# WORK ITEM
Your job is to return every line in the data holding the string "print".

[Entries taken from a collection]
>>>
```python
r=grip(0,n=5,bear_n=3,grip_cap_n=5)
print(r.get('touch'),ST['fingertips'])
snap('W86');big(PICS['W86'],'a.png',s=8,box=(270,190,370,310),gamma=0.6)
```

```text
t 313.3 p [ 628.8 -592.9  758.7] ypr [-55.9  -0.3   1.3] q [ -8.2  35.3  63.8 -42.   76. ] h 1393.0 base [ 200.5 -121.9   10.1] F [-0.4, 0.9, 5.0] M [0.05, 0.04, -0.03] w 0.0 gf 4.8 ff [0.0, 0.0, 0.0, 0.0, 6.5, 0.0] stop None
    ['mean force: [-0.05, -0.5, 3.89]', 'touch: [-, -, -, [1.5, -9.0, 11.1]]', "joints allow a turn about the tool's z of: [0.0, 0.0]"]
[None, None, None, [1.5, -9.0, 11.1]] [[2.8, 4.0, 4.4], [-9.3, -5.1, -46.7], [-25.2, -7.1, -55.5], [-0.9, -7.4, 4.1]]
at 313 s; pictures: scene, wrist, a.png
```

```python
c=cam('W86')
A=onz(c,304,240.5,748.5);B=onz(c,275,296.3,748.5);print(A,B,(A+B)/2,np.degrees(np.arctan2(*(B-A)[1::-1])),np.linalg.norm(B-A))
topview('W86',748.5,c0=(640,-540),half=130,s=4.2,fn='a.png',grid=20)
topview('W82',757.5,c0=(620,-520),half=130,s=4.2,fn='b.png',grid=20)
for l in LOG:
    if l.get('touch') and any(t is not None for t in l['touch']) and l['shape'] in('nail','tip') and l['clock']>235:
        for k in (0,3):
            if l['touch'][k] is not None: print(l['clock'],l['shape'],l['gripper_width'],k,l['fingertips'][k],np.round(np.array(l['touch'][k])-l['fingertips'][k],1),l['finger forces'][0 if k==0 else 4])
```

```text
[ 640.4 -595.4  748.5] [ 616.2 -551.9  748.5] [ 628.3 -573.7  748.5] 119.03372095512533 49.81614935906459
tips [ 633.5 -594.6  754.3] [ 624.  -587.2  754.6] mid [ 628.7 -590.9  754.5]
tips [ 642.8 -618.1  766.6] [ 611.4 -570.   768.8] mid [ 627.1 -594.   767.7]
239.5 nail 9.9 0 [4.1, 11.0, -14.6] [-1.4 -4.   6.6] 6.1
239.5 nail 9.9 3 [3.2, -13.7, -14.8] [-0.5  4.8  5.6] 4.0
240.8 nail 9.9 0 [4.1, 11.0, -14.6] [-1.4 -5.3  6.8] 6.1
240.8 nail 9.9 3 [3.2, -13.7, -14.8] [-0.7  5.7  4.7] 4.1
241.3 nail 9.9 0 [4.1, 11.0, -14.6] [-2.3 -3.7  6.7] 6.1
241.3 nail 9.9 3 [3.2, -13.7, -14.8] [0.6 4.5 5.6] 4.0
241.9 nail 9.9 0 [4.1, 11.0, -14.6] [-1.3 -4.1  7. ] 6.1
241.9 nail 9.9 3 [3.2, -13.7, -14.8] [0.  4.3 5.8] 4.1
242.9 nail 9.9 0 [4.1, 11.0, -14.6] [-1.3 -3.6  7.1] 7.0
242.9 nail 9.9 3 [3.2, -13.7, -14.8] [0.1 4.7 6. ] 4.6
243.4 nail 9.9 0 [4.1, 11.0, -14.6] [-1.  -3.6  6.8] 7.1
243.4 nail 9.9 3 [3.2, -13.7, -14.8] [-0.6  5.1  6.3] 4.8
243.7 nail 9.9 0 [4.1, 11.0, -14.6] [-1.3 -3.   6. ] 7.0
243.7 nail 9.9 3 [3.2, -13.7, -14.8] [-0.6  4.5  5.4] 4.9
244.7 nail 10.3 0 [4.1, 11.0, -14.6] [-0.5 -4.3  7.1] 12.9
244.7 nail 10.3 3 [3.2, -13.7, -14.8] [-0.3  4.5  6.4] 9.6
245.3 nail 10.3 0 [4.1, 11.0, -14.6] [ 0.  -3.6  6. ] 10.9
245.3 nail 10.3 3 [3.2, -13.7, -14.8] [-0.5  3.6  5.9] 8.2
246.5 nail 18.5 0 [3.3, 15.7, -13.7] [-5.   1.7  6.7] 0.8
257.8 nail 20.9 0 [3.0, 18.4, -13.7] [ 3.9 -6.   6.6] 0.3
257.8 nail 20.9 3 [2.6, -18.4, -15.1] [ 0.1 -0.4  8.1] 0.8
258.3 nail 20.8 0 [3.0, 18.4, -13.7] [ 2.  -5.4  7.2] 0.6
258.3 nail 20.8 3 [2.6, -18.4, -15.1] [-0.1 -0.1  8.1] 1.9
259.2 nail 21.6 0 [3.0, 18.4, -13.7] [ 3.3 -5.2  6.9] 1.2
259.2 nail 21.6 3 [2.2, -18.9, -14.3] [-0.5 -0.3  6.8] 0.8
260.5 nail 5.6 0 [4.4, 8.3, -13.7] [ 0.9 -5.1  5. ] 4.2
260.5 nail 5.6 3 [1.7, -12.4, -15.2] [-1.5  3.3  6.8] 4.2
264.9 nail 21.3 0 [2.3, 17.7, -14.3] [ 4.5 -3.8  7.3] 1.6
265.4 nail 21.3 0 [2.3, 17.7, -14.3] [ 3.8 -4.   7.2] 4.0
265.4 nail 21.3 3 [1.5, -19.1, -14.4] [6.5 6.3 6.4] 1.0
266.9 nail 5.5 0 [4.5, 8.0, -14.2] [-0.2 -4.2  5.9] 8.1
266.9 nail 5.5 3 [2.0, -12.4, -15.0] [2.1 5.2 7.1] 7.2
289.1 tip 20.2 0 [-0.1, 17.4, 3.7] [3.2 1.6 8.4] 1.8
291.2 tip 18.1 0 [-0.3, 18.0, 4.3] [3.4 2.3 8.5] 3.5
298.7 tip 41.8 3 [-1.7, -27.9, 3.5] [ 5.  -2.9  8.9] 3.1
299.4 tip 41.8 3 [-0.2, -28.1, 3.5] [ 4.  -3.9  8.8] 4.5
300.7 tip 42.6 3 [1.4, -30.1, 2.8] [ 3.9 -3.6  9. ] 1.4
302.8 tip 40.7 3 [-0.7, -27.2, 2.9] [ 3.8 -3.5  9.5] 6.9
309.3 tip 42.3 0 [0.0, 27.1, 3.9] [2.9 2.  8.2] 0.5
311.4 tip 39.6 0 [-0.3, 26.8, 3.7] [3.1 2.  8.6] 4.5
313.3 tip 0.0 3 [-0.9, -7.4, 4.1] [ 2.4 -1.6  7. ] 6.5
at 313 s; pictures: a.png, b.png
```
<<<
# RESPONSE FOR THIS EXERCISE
print(r.get('touch'),ST['fingertips'])
A=onz(c,304,240.5,748.5);B=onz(c,275,296.3,748.5);print(A,B,(A+B)/2,np.degrees(np.arctan2(*(B-A)[1::-1])),np.linalg.norm(B-A))
            if l['touch'][k] is not None: print(l['clock'],l['shape'],l['gripper_width'],k,l['fingertips'][k],np.round(np.array(l['touch'][k])-l['fingertips'][k],1),l['finger forces'][0 if k==0 else 4])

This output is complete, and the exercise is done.